As I have written about before, there is an interesting episode that I have left out of all of the published Helen stories, because it is difficult to squeeze into them, timewise. At first, I had her teaching at Westfield only for two years. But now it appears that she would have to have taught there for at least three years, to have done all that I had written about; in which case, if I were to include another Westfield story, this episode could find a place there.
The story is briefly as follows.
Helen visits friends in Philadelphia, and returns to Westfield, to hear that one of her colleagues in the Math Department has been the victim of a hit-and-run incident. There is some suspicion that one of his students was responsible, because evidently there was severe animosity between the victim, and the students in one of his classes.
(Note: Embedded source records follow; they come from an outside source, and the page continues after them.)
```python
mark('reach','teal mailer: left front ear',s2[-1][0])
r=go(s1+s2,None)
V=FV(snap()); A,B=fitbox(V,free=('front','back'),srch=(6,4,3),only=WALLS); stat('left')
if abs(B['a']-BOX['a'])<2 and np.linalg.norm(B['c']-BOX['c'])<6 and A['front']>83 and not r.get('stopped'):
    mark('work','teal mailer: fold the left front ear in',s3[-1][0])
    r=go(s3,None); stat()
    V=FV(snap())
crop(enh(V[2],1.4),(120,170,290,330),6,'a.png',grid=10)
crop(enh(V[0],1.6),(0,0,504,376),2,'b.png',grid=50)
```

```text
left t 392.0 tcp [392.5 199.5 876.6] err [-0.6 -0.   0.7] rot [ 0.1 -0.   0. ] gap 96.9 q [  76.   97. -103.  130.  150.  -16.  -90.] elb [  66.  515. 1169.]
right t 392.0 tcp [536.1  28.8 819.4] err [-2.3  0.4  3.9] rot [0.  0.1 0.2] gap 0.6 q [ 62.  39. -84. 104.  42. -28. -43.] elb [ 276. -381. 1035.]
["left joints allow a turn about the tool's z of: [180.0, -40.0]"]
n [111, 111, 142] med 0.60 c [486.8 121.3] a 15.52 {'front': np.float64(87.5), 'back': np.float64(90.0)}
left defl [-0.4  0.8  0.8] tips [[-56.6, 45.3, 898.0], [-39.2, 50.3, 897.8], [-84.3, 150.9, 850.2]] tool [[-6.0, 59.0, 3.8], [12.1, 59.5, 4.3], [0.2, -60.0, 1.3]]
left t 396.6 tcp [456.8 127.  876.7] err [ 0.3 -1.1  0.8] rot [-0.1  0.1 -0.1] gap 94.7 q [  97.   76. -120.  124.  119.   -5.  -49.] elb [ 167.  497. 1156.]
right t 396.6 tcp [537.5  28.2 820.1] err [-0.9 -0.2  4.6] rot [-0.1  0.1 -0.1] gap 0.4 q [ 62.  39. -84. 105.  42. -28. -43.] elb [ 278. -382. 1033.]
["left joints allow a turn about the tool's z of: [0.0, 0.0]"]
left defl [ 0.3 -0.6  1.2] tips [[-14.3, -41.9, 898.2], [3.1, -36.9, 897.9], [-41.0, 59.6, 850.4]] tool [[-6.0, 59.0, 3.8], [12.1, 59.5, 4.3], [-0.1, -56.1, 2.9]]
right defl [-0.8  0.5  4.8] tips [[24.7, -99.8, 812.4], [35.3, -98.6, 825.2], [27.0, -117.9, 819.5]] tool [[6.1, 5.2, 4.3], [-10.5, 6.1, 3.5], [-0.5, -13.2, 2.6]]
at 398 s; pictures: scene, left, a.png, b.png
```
The students are suspicious of each other, and the administration is at a loss as to how to complete the semester for them.
Someone happens to have told the President that Helen had a strong background in mathematics, and it ends up that they have Helen taking over the course. (There are several reasons for this; one being that Helen had a very light teaching load, because she was being kept free to keep up a concert schedule. Secondly, the Dean wanted someone special to take the course, because of the extraordinary circumstances, and he felt that Helen might succeed where most of the faculty might fail.)
Helen struggles as never before, and the students struggle, and bits and pieces of information emerge from the Police murder investigation, and the course is slipping downhill, but Helen, and a couple of students manage to salvage it, and it ends much better than anyone had any right to expect. Eventually, Helen has to teach most of the students one-on-one. One of the students is Angie Connors, who emerges as an important character in Helen’s Concerto.
As you can see, I was preoccupied with this aria, and I think I must go listen to it sung in a version from the sixties, when the authentic performance movement did not yet have a lock on Baroque performance as it had from the Seventies onward! If I have interested a reader to listen to that aria, I would be delighted!